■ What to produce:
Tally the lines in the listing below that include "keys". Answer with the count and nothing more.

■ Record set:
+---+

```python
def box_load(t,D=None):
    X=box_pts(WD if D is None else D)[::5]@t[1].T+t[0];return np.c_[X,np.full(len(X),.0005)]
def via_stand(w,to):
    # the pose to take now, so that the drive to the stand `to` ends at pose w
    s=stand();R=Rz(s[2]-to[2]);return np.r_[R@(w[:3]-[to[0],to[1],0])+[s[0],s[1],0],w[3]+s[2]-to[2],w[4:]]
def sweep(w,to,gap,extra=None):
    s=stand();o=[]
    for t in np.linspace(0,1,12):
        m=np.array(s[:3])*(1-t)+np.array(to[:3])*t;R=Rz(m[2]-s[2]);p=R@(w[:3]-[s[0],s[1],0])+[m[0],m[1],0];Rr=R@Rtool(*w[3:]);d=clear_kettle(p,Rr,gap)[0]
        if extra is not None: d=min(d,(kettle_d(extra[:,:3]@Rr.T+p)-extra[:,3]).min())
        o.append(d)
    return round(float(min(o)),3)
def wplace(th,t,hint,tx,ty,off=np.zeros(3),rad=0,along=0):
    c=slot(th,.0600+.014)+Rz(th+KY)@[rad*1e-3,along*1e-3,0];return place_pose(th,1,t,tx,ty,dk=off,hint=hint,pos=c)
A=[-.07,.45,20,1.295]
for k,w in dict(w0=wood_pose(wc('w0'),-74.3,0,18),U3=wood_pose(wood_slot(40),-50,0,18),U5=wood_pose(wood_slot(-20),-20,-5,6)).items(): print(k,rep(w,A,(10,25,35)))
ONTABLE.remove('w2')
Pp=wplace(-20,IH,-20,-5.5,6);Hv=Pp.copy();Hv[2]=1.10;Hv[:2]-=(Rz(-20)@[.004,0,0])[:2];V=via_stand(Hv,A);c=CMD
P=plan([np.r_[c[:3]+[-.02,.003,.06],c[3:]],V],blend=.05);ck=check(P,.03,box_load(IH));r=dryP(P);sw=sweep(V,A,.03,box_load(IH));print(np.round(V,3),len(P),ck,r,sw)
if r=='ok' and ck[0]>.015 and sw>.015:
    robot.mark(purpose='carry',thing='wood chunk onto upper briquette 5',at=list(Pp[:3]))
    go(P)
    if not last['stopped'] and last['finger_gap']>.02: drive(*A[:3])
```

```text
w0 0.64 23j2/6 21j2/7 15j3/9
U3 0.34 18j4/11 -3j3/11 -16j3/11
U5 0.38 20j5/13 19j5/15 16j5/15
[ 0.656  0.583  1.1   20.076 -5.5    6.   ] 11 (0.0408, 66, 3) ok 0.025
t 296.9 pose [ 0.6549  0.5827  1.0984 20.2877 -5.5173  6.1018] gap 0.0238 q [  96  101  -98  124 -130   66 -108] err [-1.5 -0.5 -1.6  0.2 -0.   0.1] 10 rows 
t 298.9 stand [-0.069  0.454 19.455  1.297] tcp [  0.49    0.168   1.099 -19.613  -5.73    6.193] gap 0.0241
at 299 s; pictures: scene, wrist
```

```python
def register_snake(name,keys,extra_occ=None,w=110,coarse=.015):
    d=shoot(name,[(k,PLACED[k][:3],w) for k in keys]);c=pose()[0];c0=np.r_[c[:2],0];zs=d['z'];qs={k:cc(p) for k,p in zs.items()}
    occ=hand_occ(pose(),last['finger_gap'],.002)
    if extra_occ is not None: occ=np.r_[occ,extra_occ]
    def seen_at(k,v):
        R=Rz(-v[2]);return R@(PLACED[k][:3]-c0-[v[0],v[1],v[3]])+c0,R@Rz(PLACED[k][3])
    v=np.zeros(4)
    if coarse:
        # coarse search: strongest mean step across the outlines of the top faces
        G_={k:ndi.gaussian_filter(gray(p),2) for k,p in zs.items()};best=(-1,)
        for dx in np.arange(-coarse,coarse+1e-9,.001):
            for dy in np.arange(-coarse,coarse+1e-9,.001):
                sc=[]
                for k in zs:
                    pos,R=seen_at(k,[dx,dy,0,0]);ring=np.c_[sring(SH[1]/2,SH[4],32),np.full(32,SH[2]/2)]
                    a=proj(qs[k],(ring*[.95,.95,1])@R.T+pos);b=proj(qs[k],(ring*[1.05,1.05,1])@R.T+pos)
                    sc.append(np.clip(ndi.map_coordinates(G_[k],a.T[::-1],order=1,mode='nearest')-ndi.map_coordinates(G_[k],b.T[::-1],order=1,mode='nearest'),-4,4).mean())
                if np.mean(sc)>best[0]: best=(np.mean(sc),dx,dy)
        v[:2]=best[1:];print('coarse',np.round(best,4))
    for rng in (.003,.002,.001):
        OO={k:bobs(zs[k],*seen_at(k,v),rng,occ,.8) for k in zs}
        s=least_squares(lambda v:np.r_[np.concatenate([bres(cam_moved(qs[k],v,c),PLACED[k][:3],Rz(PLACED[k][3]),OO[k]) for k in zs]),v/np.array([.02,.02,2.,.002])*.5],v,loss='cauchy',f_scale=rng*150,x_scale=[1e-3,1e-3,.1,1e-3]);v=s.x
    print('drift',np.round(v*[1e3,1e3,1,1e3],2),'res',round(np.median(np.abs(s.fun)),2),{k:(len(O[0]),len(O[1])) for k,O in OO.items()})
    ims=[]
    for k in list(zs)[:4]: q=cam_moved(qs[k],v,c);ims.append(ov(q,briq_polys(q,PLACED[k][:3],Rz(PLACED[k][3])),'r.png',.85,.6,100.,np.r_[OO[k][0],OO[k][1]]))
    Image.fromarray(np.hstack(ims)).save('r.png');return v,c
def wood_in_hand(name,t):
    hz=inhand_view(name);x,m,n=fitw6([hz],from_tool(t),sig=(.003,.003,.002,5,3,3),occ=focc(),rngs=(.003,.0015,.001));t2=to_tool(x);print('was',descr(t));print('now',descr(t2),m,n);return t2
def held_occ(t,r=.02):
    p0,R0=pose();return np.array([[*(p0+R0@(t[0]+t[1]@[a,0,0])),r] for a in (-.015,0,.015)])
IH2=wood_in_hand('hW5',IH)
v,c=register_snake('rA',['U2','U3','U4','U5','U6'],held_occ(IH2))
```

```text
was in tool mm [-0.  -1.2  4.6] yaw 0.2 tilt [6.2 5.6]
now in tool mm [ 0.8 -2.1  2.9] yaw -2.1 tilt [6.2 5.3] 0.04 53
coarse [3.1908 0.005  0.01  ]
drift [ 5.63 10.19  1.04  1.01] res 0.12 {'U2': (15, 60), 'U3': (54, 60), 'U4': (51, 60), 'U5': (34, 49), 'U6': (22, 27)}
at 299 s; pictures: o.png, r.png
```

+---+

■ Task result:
2